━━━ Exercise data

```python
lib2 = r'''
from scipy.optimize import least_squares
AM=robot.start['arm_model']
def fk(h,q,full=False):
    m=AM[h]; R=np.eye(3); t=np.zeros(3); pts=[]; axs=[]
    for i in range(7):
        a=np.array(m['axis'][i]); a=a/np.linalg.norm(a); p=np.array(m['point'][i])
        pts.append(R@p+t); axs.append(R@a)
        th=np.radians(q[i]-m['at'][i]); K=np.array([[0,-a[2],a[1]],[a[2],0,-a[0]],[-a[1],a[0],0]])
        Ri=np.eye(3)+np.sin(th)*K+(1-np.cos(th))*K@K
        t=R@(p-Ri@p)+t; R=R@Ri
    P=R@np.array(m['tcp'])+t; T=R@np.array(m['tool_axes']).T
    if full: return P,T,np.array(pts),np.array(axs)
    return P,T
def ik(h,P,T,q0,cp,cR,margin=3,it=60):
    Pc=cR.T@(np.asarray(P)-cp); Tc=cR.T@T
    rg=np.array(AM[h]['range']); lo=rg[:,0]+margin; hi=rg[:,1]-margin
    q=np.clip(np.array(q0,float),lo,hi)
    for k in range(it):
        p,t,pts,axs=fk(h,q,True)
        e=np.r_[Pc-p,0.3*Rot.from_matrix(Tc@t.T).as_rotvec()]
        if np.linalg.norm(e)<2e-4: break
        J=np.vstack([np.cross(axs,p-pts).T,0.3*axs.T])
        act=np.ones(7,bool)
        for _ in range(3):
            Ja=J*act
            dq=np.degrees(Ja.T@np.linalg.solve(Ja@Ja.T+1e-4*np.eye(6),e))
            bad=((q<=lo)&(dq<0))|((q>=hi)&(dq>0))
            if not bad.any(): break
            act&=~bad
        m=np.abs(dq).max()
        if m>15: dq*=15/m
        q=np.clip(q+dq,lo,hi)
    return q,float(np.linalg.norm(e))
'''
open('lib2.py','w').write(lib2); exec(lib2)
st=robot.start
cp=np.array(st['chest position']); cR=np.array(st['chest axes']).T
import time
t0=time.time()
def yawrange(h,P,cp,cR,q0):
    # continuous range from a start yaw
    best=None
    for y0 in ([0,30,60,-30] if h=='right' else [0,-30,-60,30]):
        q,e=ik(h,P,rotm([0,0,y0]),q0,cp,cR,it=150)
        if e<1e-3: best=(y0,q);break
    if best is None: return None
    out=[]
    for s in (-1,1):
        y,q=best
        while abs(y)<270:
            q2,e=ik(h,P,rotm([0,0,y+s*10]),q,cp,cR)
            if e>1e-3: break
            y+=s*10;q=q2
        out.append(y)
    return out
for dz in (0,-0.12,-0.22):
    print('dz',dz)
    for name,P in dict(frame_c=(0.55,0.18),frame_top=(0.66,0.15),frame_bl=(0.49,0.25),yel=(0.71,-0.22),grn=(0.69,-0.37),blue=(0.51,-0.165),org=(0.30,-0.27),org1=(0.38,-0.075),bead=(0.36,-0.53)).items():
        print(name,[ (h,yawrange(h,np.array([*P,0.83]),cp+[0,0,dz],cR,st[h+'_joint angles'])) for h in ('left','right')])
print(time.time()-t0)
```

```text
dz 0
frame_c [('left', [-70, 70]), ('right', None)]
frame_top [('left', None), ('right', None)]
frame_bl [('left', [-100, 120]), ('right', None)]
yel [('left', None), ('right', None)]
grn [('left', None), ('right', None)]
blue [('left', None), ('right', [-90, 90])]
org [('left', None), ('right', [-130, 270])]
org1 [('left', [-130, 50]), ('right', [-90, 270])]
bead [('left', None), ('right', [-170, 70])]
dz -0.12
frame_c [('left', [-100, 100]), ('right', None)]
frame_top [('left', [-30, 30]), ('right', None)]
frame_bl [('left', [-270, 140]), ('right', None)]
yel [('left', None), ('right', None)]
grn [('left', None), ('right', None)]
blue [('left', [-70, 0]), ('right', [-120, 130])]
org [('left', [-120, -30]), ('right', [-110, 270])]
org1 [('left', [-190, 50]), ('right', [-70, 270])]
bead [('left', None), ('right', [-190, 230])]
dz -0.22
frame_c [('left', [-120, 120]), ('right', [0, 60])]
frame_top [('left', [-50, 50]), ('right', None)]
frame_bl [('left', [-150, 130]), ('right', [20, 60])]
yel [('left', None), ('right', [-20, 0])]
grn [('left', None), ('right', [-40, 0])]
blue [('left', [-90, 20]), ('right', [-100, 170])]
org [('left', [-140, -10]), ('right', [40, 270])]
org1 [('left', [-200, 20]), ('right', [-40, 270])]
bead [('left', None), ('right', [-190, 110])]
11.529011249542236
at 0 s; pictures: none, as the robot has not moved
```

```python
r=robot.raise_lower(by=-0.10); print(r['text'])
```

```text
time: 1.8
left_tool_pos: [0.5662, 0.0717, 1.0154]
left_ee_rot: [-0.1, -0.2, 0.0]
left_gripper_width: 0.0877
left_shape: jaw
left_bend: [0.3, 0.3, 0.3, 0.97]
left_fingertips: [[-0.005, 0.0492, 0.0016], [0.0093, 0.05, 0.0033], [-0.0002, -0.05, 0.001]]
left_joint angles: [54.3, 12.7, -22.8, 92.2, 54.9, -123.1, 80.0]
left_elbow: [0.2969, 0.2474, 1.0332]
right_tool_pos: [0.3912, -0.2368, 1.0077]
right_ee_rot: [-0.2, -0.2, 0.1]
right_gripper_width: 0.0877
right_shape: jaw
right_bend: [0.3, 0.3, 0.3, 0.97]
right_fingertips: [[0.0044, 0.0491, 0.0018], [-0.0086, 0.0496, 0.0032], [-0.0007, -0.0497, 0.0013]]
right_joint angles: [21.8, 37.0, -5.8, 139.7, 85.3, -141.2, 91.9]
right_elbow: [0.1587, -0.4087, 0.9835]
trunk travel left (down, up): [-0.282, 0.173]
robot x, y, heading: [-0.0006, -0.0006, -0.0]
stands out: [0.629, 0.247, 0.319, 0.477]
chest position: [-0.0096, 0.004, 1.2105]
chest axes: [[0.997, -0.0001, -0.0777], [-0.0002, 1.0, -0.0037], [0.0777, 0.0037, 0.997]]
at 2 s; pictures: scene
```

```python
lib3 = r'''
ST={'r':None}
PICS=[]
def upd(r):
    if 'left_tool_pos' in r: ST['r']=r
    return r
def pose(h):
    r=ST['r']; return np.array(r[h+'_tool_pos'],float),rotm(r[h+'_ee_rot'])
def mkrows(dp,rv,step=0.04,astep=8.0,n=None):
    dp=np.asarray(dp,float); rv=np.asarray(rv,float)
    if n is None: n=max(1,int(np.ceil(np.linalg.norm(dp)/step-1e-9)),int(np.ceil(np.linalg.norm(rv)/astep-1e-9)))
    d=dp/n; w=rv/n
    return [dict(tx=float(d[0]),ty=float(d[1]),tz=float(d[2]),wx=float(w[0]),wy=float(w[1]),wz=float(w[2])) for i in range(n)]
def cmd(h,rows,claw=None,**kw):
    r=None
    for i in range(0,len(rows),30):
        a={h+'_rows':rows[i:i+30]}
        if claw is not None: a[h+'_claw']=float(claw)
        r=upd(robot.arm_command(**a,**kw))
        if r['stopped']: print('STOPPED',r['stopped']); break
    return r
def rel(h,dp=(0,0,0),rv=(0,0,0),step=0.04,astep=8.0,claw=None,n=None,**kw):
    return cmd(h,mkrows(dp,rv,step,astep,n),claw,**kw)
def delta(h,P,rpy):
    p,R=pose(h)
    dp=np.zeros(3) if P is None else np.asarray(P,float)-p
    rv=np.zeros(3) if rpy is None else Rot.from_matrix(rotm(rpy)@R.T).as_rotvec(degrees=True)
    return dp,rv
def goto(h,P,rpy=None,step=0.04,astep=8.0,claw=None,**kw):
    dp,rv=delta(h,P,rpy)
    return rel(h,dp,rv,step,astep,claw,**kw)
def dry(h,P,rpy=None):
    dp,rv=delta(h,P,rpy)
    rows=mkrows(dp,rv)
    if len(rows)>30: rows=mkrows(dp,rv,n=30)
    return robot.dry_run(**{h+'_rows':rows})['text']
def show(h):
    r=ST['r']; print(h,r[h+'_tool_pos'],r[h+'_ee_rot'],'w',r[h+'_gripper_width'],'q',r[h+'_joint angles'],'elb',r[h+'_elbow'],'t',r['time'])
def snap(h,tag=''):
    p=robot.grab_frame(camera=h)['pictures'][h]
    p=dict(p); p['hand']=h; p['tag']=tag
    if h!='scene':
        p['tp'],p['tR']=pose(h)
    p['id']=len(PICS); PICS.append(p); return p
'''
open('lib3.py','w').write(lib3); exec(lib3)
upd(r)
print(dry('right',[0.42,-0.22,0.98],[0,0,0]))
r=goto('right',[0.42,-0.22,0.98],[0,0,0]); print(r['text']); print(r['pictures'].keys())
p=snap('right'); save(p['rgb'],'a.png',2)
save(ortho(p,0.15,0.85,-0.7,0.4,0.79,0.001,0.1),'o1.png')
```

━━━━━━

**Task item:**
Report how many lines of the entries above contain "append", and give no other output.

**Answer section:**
3